Blood-Borne Hepatitis in Opiate Users in Iran: A Poor Outlook and Urgent need to Change Nationwide Screening Policy

Author: Honarvar B, Odoomi N, Moghadami M, Afsar Kazerooni P, Hassanabadi A, Zare Dolatabadi P, Farzanfar E, Lankarani K

Theme: Epidemiology & Public Health Research Year: 2015

Iran has the highest rate of opiate use worldwide. However, most opiate users are not screened for hepatitis virus infections. This study aimed to provide accurate, detailed data on the size of the opiate user population at risk of developing these infections.
This seroprevalence study was conducted in the city of Shiraz, southern Iran. All participants were screened for HBV, HCV and HIV infection.
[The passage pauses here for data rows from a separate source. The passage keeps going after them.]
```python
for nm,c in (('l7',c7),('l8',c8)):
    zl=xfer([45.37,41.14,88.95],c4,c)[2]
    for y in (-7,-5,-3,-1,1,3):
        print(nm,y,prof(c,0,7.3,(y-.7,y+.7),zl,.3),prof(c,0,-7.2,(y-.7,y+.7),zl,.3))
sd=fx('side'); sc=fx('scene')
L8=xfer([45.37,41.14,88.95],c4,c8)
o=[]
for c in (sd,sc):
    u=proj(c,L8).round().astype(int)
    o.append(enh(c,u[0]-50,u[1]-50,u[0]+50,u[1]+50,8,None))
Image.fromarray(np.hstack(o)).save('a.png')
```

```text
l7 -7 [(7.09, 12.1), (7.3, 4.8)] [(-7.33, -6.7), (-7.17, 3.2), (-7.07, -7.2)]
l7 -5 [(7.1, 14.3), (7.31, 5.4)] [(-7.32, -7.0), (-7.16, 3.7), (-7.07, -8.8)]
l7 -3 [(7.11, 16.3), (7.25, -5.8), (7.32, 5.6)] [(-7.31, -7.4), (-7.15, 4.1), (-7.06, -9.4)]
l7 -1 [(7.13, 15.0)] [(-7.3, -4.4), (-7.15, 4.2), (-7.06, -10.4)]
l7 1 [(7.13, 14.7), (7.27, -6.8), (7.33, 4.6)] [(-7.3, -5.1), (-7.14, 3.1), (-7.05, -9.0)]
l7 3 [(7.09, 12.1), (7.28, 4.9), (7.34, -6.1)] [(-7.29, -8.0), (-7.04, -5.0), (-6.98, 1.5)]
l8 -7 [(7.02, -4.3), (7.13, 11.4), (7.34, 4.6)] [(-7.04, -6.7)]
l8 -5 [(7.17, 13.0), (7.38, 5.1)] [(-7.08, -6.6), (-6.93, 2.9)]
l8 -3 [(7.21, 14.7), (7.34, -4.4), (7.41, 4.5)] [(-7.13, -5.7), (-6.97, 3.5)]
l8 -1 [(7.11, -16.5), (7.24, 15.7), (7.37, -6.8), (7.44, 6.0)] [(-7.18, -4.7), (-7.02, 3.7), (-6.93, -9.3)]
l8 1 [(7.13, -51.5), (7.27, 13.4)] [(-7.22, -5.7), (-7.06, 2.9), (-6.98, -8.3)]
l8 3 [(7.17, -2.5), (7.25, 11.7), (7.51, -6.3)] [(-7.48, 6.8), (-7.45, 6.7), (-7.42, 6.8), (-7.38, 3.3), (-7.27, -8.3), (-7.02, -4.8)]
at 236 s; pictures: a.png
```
The data were analyzed with SPSS.
Among 569 participants, 233 (40.9%) were injection drug users (IDU), 369 (64.8%) were heterosexual, 84 (14.7%) were bisexual and 15 (2.6%) were homosexual. One hundred nine (19.1%) were HCV antibody-positive, 18 (3.1%) were HBS antigen-positive, 72 (12.6%) were HBc antibody-positive and 23 (4%) were HIV-positive. Among IDU compared to non-IDU, positivity rates for HBS antigen (5.5 vs 1.4%), HBc antibody (22.7 vs 5.6%), HCV antibody (40.3 vs 4.4%) and HIV (7.7 vs 1.4%) were higher (P < 0.05). Most patients with HBV (80.7%) and HCV infection (83.4%) were HIV-negative. In the cumulative analysis, only history of imprisonment was a statistically significant determinant of infection by HCV or HBV in opiate users. Conclusion: The current policy of screening only HIV-positive drug users for HBV and HCV in Iran misses most cases of HBV and HCV infection. We therefore recommend urgent revision of the nationwide protocol by the Ministry of Health in Iran to implement routine screening of all opiate users and especially IDU for these viruses, regardless of their HIV status.